厳しい排出ガス規制に適応し環境保護に寄与
ZF Friedrichshafenは、商用車を電化するための幅広い製品とサービスのポートフォリオを提供しており、都市車両用の完全電気駆動ソリューションや、長距離輸送用のハイブリッドアプリケーションなどに焦点を当てている。
同社の最新の製品は、都市交通のためのバス、長距離バス、配送トラックのためのオール電気駆動などがあり、市内バスのためのAVE 130電気ポータルアクスルの技術から派生した、大型配送トラックのホイール近接型電気駆動は、メルセデス・ベンツによる都市向けeTruckコンセプトに初めて導入された。
高トルクで強力なディーゼルエンジンは、いまだに多くの商用車用途のための重要なコンポーネントであるが、その一方で、商用車の電化は大きな可能性を持っている。なぜなら、いくつかの用途や地域の市場では、ハイブリッドや完全電化駆動がより良い代替手段であるからだ。
これらのシステムは、すでに厳しい排出ガス規制が実施されているヨーロッパやアジアの多くの大都市では必須となっている。
ZF商用車技術部門のヘッドであるフレドリック・ステッドラー氏は、「毎日の走行距離が決まっている多くの商用車は、すでに完全電気駆動を使用して走行している。」と説明した。
低床市内バスに最適な電気ポータルアクスル
ZFは、その幅広いeモビリティソリューションポートフォリオに新しく追加して、市内バスと配送トラックをゼロエミッション走行へ近づける完全電化中央駆動を開発した。
中央駆動は、現在、従来の車両で使用されているものと同様のドライブライン構成を持つ車に最適であり、既存の車両コンセプトに簡単に統合することも可能だ。また、単一の後輪駆動アクスルと、従来の低床アクスルの両方と組み合わせることができることから、あらゆる種類の低エントリバスと低床バスにインストールが可能である。
同社のAVE130電気ポータルアクスルは、車両を軽量化し、開放的な内装設計と柔軟な車両アーキテクチャを実現することから、低床バスのための理想的なソリューションである。
大型商用車と小型商用車両方のソリューション
また、ZFは、大型商用車向けにTraXon Hybridを開発した。
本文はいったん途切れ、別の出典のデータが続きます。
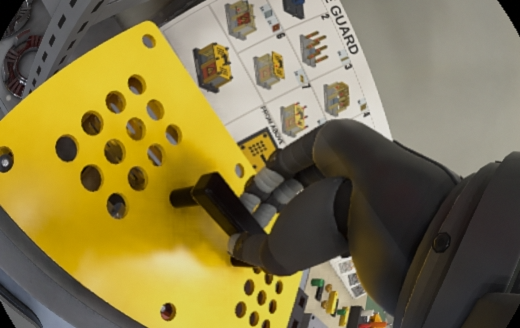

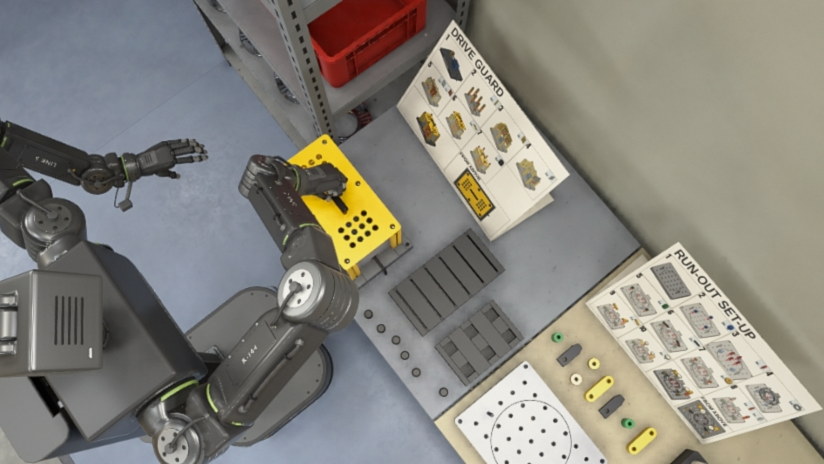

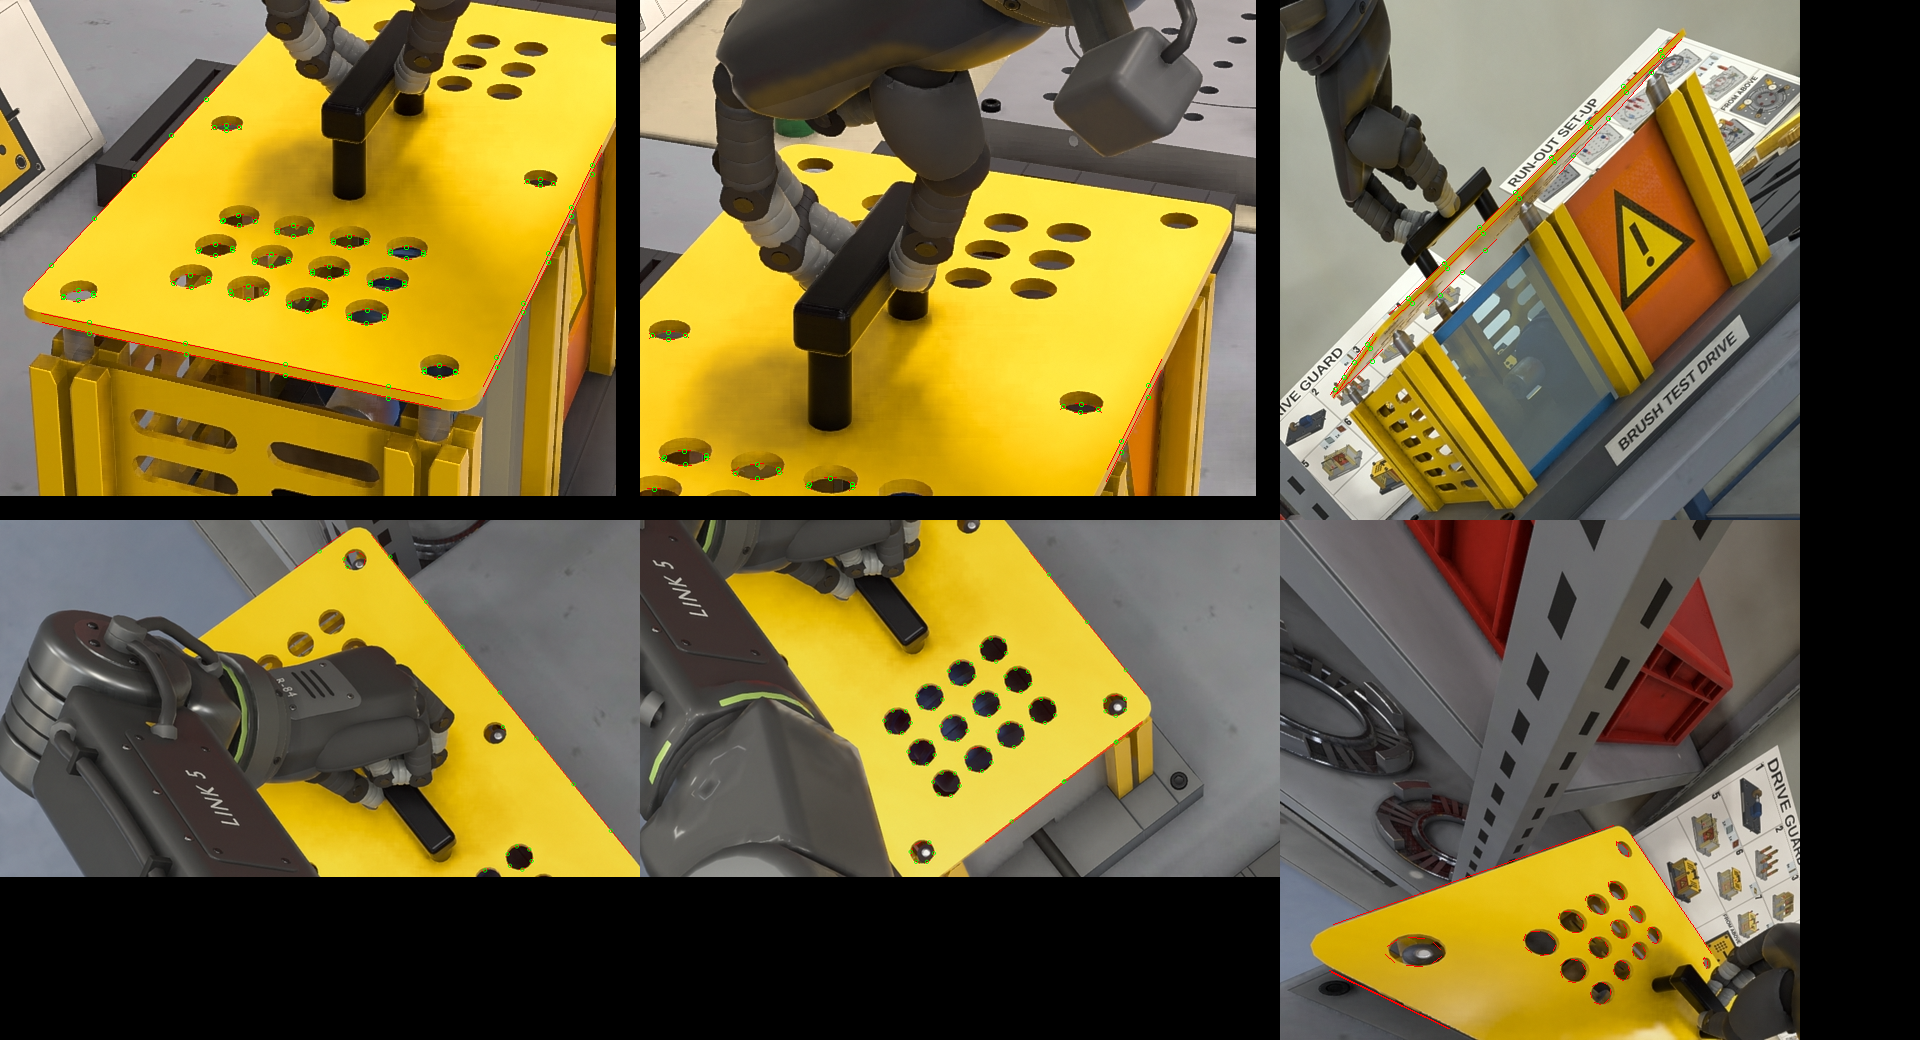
これは、エンジンとトランスミッションの間にインストールされた電動モーターを備えたパラレルハイブリッド設計を採用しており、すべてのハイブリッド機能が40トントラックでも実現する。
この製品の大きな特長は、発電機モードにおいて、ハイブリッドモジュールは、冷蔵輸送の場合などに、他のユニットへ電力を供給することができるということである。
さらに、ZFは、小型商用車に向けたZFのeモビリティソリューションにおいて、もともと乗用車用に設計された中央アクスルドライブを、小型商用車や配送トラックに適用、2018年に量産化する計画となっている。
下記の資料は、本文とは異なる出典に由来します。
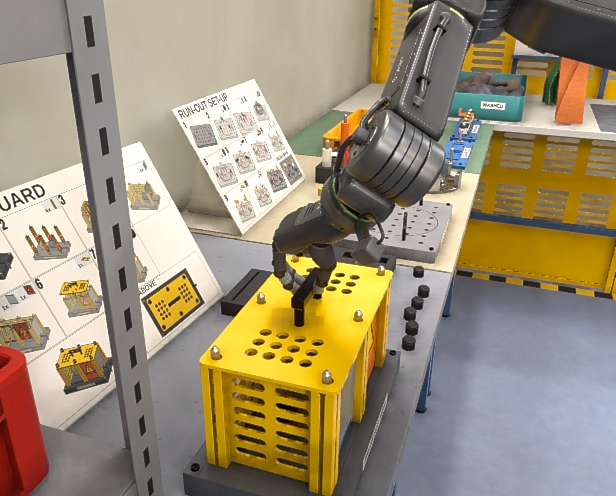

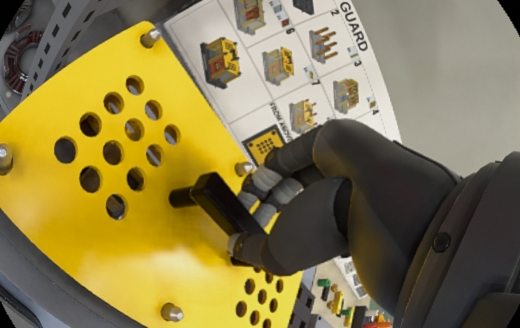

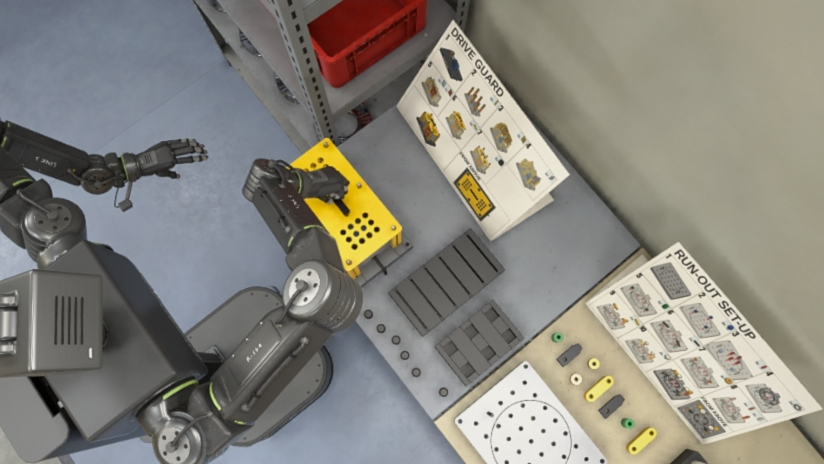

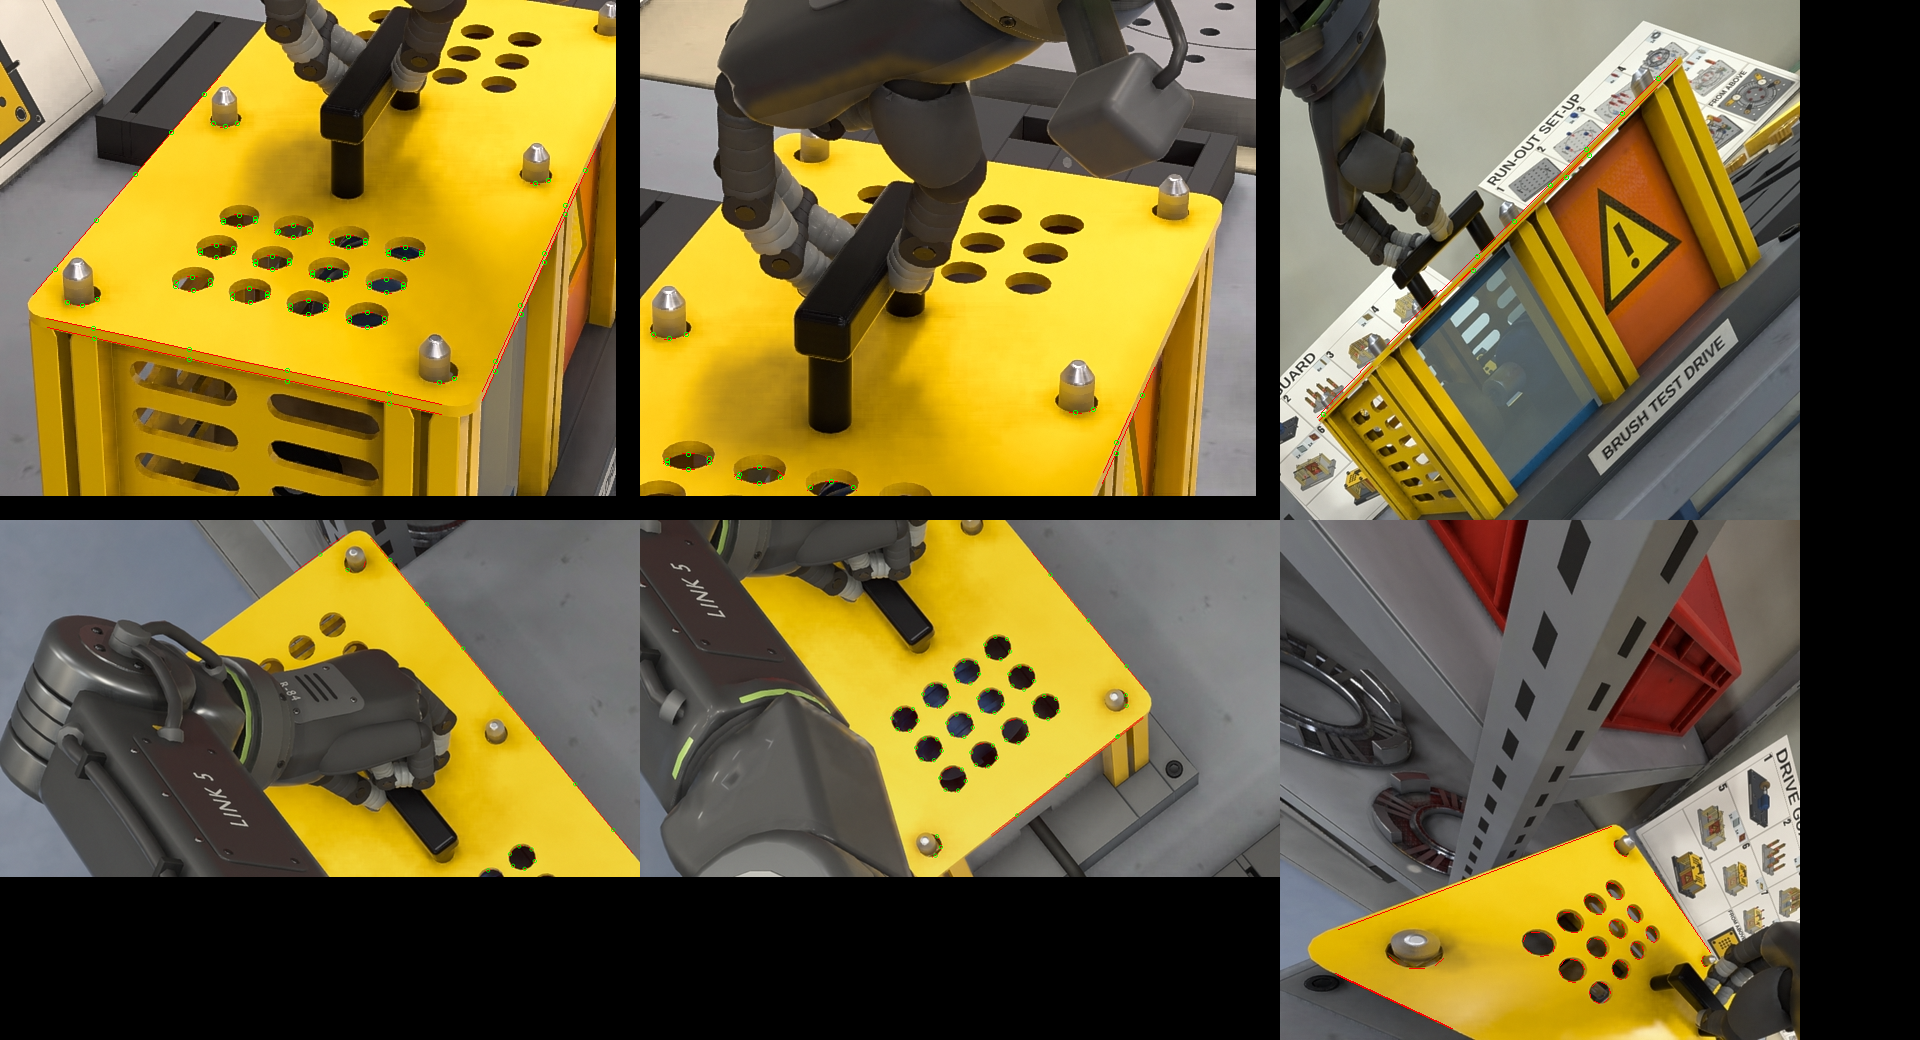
このシステムは、高度に統合された非常にコンパクトなユニットを形成するために、二段の単一速トランスミッション付きの電気モーターと、差動パワーエレクトロニクスを組み合わせたものであり、150キロワットで使用された場合、小型商用車において完璧に動作する。
ステッドラー氏は、「乗用車と商用車の間のシナジー効果を特定することは、常にZFの財産となっており、このことは我々の電化戦略のために有効である。」と強調した。